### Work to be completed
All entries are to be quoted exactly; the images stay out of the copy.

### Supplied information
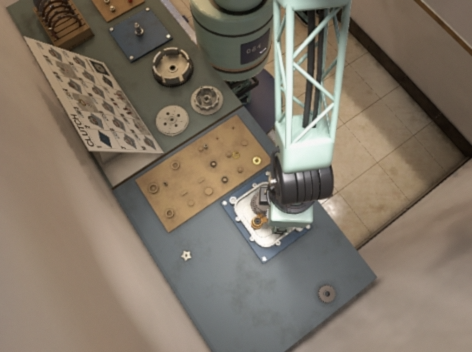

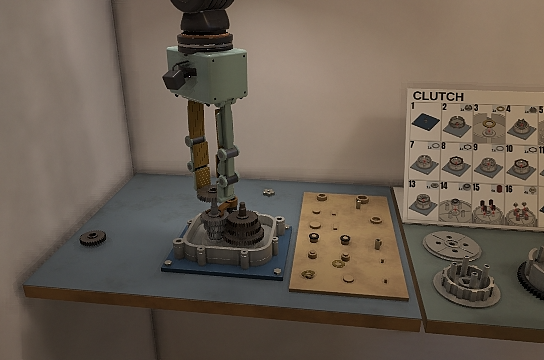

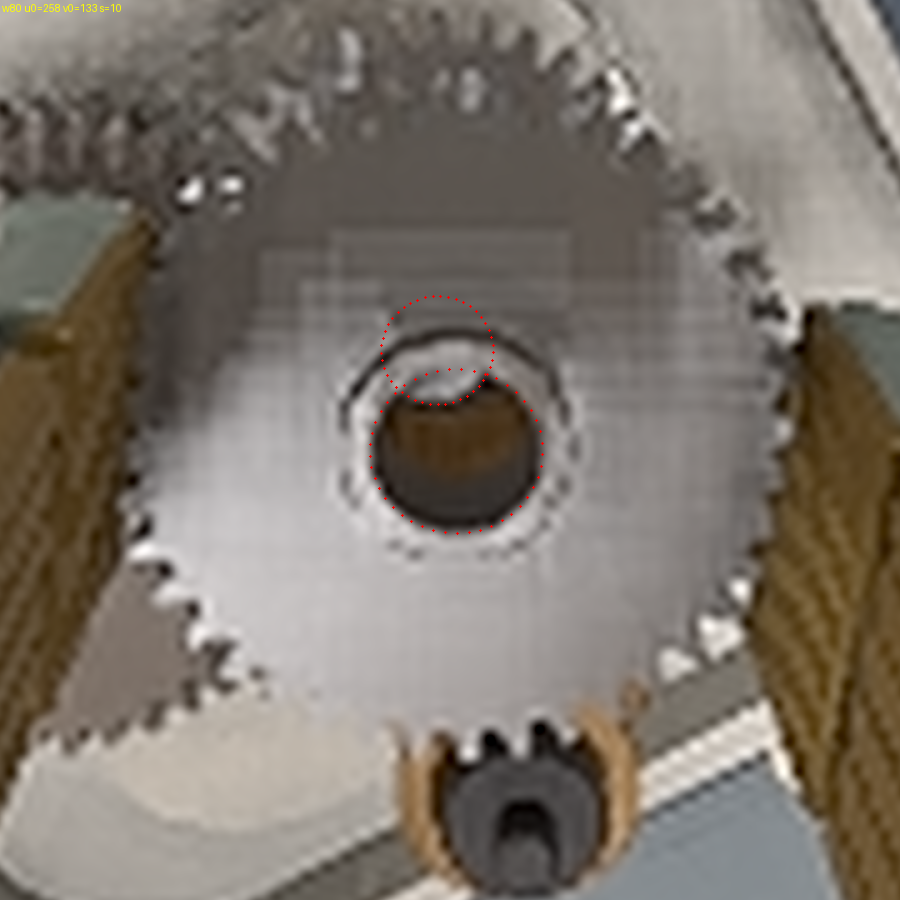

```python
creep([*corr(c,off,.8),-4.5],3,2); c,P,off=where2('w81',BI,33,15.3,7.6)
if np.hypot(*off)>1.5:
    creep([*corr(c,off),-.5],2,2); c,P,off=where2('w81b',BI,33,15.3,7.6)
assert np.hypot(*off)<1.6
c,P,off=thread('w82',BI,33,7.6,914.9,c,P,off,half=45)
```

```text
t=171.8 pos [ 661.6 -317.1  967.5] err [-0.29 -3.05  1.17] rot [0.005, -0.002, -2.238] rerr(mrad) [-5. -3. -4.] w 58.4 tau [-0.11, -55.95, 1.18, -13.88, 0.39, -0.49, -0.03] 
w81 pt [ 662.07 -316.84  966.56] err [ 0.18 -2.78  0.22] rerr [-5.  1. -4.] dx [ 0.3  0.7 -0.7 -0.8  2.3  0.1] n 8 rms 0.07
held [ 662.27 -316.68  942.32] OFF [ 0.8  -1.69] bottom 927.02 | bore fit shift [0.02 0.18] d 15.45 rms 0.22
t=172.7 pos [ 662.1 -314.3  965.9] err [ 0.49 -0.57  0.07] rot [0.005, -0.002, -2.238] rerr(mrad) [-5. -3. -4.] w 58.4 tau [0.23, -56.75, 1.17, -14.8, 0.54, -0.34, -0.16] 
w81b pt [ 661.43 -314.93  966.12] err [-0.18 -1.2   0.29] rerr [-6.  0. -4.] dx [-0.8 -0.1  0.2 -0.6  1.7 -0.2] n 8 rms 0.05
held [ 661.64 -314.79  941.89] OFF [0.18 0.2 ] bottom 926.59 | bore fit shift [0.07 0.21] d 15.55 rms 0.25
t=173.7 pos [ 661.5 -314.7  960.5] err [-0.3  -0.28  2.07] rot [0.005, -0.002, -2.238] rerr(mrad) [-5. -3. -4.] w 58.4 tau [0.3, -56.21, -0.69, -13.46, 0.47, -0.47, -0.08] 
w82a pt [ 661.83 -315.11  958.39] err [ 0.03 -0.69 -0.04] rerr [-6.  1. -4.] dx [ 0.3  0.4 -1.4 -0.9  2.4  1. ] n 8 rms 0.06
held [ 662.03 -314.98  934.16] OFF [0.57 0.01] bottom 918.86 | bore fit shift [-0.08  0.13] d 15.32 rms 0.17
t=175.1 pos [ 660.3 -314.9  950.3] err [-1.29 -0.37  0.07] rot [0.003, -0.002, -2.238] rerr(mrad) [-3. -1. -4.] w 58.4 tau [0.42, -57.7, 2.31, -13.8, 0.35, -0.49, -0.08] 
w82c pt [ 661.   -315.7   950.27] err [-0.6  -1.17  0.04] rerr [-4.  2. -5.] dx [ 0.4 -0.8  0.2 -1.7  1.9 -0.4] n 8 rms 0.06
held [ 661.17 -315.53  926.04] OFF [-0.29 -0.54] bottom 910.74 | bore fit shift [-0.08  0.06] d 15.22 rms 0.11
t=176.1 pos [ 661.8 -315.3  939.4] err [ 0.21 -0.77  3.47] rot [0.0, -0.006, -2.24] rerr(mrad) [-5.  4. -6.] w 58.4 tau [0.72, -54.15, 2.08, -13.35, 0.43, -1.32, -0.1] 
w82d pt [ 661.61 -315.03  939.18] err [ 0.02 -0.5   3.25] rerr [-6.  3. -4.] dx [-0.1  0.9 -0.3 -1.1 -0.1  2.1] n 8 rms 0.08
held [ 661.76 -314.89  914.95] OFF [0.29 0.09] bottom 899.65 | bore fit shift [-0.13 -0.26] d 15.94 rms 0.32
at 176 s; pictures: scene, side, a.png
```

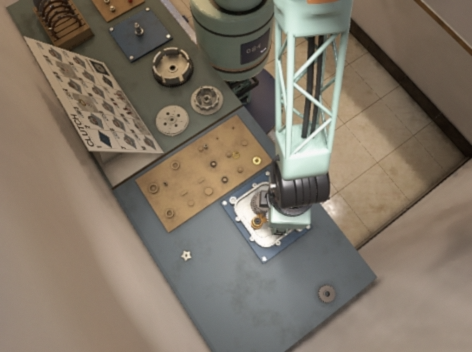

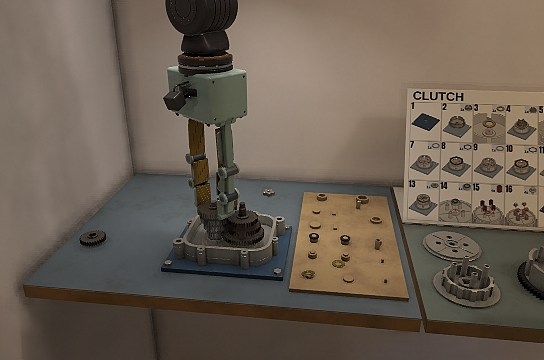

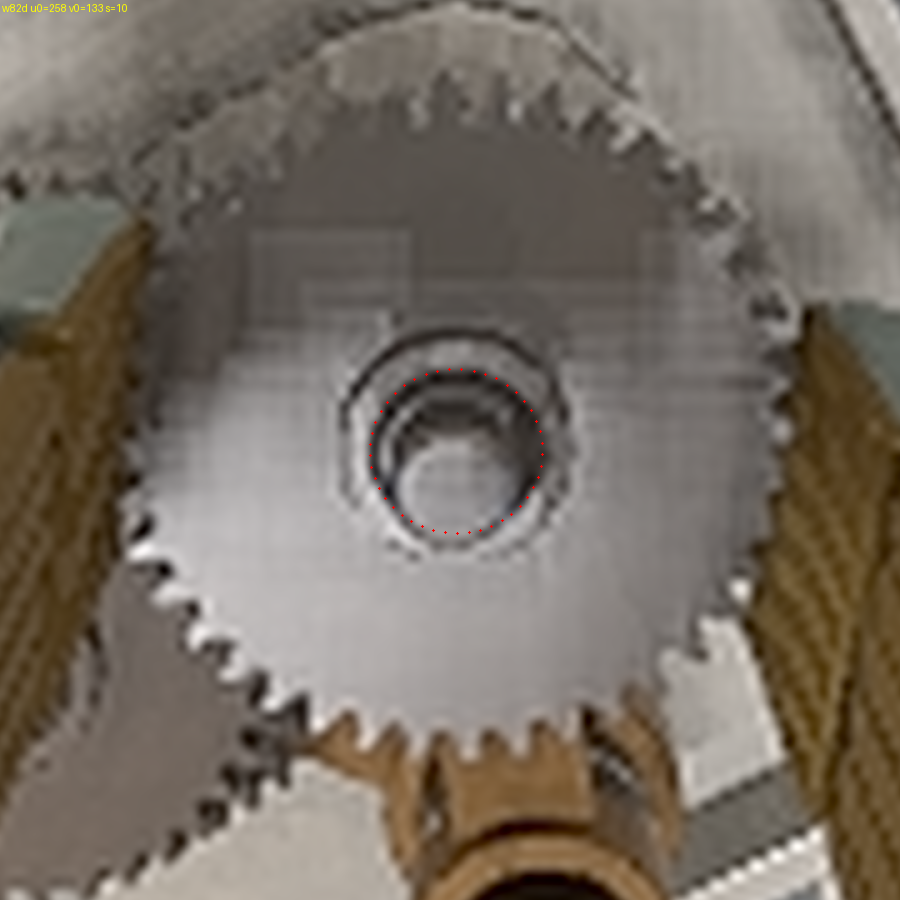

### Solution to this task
```python
creep([*corr(c,off,.8),-4.5],3,2); c,P,off=where2('w81',BI,33,15.3,7.6)
if np.hypot(*off)>1.5:
    creep([*corr(c,off),-.5],2,2); c,P,off=where2('w81b',BI,33,15.3,7.6)
assert np.hypot(*off)<1.6
c,P,off=thread('w82',BI,33,7.6,914.9,c,P,off,half=45)
```

```text
t=171.8 pos [ 661.6 -317.1  967.5] err [-0.29 -3.05  1.17] rot [0.005, -0.002, -2.238] rerr(mrad) [-5. -3. -4.] w 58.4 tau [-0.11, -55.95, 1.18, -13.88, 0.39, -0.49, -0.03] 
w81 pt [ 662.07 -316.84  966.56] err [ 0.18 -2.78  0.22] rerr [-5.  1. -4.] dx [ 0.3  0.7 -0.7 -0.8  2.3  0.1] n 8 rms 0.07
held [ 662.27 -316.68  942.32] OFF [ 0.8  -1.69] bottom 927.02 | bore fit shift [0.02 0.18] d 15.45 rms 0.22
t=172.7 pos [ 662.1 -314.3  965.9] err [ 0.49 -0.57  0.07] rot [0.005, -0.002, -2.238] rerr(mrad) [-5. -3. -4.] w 58.4 tau [0.23, -56.75, 1.17, -14.8, 0.54, -0.34, -0.16] 
w81b pt [ 661.43 -314.93  966.12] err [-0.18 -1.2   0.29] rerr [-6.  0. -4.] dx [-0.8 -0.1  0.2 -0.6  1.7 -0.2] n 8 rms 0.05
held [ 661.64 -314.79  941.89] OFF [0.18 0.2 ] bottom 926.59 | bore fit shift [0.07 0.21] d 15.55 rms 0.25
t=173.7 pos [ 661.5 -314.7  960.5] err [-0.3  -0.28  2.07] rot [0.005, -0.002, -2.238] rerr(mrad) [-5. -3. -4.] w 58.4 tau [0.3, -56.21, -0.69, -13.46, 0.47, -0.47, -0.08] 
w82a pt [ 661.83 -315.11  958.39] err [ 0.03 -0.69 -0.04] rerr [-6.  1. -4.] dx [ 0.3  0.4 -1.4 -0.9  2.4  1. ] n 8 rms 0.06
held [ 662.03 -314.98  934.16] OFF [0.57 0.01] bottom 918.86 | bore fit shift [-0.08  0.13] d 15.32 rms 0.17
t=175.1 pos [ 660.3 -314.9  950.3] err [-1.29 -0.37  0.07] rot [0.003, -0.002, -2.238] rerr(mrad) [-3. -1. -4.] w 58.4 tau [0.42, -57.7, 2.31, -13.8, 0.35, -0.49, -0.08] 
w82c pt [ 661.   -315.7   950.27] err [-0.6  -1.17  0.04] rerr [-4.  2. -5.] dx [ 0.4 -0.8  0.2 -1.7  1.9 -0.4] n 8 rms 0.06
held [ 661.17 -315.53  926.04] OFF [-0.29 -0.54] bottom 910.74 | bore fit shift [-0.08  0.06] d 15.22 rms 0.11
t=176.1 pos [ 661.8 -315.3  939.4] err [ 0.21 -0.77  3.47] rot [0.0, -0.006, -2.24] rerr(mrad) [-5.  4. -6.] w 58.4 tau [0.72, -54.15, 2.08, -13.35, 0.43, -1.32, -0.1] 
w82d pt [ 661.61 -315.03  939.18] err [ 0.02 -0.5   3.25] rerr [-6.  3. -4.] dx [-0.1  0.9 -0.3 -1.1 -0.1  2.1] n 8 rms 0.08
held [ 661.76 -314.89  914.95] OFF [0.29 0.09] bottom 899.65 | bore fit shift [-0.13 -0.26] d 15.94 rms 0.32
at 176 s; pictures: scene, side, a.png
```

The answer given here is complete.